You can't deny the decorative appeal of painted floors, whether they're patterned in checkerboard, stripes, or some other graphic design. "Painted floors allow your unique creative expression to flourish," says decorative painter Elise C. Kinkead, author of 50 Ways to Paint Ceilings and Floors. "Painted floors are also an inexpensive way to nudge a well-worn floor into a few more years of service." But where to begin? Kinkead offers the following advice to guide do-it-yourselfers in the process.
Browse magazines or search the Web in order to find a pattern that you love. Then lay out a paper version of the design, securing your "test run" to the floor by means of low-tack tape. Experiment with different positions around the room before deciding which looks the best. If the room in question has a focal point, such as a fireplace or bay window, consider orienting your floor pattern in such a way that it draws the eye toward that striking main feature of the space.
With the exception of laminates, whose damage-resistant finish does not accept paint well, most any wood floor can be painted successfully. As in other painting projects, it's essential that you do a good job of preparing the surface. In the case of painted floors, proper preparation involves three steps. The very first step is to remove any waxy residue from the floor surface. Commercial wax removers are commonly available; inquire at your local hardware store.
After cleaning the floor thoroughly and allowing it to dry out completely overnight, continue on to the next step: sanding. Lightly abrade the floor with 120-grit sandpaper secured to the end of a sanding pole (alternatively, rent a floor sander for the day). Once you're finished, vacuum the sawdust and then wipe away any lingering grit with a slightly damp cloth. Again, allow the wood to dry completely.
Now complete the final step, which is to repair any cracks or gouges by means of wood filler. Of course, if you appreciate and prefer the look of a time-worn surface, then skip this step. Imperfections in the floor won't compromise, and may even enhance, the project.

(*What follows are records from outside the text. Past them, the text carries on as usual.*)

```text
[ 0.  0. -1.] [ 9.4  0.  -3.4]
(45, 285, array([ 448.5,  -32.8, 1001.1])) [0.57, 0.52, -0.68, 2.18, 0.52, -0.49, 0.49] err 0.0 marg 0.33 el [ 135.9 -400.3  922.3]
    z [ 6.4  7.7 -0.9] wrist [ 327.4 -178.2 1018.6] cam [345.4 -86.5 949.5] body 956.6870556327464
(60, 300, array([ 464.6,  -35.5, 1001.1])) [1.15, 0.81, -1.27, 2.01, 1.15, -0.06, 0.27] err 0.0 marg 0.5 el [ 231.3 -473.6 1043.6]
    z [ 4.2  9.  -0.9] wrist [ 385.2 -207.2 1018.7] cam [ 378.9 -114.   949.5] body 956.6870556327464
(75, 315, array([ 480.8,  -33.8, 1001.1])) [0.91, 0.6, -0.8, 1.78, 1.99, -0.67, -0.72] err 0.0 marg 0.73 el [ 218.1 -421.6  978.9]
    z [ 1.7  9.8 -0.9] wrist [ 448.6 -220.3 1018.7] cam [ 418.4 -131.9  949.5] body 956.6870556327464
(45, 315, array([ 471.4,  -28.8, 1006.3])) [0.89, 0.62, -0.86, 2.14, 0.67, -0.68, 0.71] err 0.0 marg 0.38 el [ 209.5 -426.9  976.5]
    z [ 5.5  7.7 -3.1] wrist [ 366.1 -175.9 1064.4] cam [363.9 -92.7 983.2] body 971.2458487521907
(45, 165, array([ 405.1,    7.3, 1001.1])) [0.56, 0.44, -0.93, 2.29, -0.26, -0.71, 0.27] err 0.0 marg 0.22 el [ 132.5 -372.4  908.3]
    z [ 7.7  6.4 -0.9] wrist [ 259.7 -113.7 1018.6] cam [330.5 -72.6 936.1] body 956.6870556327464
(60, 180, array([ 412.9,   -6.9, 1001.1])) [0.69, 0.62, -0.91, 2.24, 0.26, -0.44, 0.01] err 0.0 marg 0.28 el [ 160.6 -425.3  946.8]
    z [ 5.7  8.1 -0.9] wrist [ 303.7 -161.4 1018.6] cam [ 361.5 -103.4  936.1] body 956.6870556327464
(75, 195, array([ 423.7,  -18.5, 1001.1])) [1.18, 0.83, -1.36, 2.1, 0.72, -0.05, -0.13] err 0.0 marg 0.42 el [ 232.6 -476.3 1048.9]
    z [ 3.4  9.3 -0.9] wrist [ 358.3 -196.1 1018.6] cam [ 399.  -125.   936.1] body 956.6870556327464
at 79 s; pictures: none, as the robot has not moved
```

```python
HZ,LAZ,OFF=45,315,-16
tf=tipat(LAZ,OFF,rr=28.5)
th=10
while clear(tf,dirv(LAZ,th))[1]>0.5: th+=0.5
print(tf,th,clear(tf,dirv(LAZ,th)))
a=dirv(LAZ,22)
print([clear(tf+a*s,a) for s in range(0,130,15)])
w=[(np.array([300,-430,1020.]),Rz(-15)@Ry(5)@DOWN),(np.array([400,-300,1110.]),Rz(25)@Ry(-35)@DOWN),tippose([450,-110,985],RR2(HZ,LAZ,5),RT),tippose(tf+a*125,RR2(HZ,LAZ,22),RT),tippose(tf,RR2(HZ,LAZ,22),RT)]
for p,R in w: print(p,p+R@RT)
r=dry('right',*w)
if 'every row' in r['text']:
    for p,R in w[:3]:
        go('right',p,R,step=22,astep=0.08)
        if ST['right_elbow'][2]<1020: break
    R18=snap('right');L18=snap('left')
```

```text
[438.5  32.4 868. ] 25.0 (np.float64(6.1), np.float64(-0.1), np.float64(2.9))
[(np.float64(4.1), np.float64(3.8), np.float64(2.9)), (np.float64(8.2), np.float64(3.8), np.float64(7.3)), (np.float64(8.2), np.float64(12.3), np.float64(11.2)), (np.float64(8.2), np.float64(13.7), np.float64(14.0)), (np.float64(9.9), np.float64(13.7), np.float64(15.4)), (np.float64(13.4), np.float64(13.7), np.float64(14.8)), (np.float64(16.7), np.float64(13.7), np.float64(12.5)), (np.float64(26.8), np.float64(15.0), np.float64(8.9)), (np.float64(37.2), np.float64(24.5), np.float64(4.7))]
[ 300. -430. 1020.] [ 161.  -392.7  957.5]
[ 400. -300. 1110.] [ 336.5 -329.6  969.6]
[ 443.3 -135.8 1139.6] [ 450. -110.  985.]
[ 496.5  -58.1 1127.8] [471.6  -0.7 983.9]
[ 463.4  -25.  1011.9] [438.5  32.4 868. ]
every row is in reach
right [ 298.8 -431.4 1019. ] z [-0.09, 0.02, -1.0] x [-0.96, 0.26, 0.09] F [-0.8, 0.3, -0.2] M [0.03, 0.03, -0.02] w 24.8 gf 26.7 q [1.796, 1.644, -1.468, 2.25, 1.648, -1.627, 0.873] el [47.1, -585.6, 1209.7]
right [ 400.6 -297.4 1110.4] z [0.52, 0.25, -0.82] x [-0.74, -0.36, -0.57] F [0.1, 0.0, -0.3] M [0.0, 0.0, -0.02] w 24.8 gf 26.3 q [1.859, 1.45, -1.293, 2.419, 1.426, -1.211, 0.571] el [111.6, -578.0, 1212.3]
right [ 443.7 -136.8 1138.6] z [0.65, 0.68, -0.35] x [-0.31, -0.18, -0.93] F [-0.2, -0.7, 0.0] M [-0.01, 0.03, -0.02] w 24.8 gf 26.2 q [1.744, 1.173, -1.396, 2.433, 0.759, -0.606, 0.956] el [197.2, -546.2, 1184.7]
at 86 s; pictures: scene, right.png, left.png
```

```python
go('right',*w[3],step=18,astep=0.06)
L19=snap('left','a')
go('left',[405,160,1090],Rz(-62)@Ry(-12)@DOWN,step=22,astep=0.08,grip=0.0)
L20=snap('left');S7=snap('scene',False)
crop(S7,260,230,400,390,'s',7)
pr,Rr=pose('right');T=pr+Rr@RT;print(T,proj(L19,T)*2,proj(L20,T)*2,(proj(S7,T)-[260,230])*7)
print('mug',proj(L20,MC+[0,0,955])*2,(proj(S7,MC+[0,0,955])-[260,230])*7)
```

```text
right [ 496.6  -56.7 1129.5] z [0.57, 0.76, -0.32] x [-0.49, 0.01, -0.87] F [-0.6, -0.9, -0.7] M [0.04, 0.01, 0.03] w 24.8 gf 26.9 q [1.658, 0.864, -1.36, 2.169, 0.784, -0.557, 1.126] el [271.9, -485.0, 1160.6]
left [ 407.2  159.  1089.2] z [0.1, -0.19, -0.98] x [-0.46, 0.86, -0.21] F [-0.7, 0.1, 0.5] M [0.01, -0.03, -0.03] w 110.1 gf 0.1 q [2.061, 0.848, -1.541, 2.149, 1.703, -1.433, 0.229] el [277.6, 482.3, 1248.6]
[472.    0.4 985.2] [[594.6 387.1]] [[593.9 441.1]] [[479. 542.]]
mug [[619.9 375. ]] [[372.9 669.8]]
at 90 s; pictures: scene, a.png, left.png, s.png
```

Clean, sanded, and dry, the floor is now ready to be primed. Opt for an oil-based primer if you wish, but Kinkead prefers water-based products, both for their low odor and fast-drying characteristics. The primer coat goes on mainly with a roller; along edges or in corners, cut in with a paintbrush. Note that if you are painting the floor in a single hue, you can use a primer tinted to your chosen color to cut down on the need for multiple top coats. Remember also that primer may serve as one of the colors in a multicolor design. The point is that there are ultimately strategic, timesaving advantages to choosing a primer carefully.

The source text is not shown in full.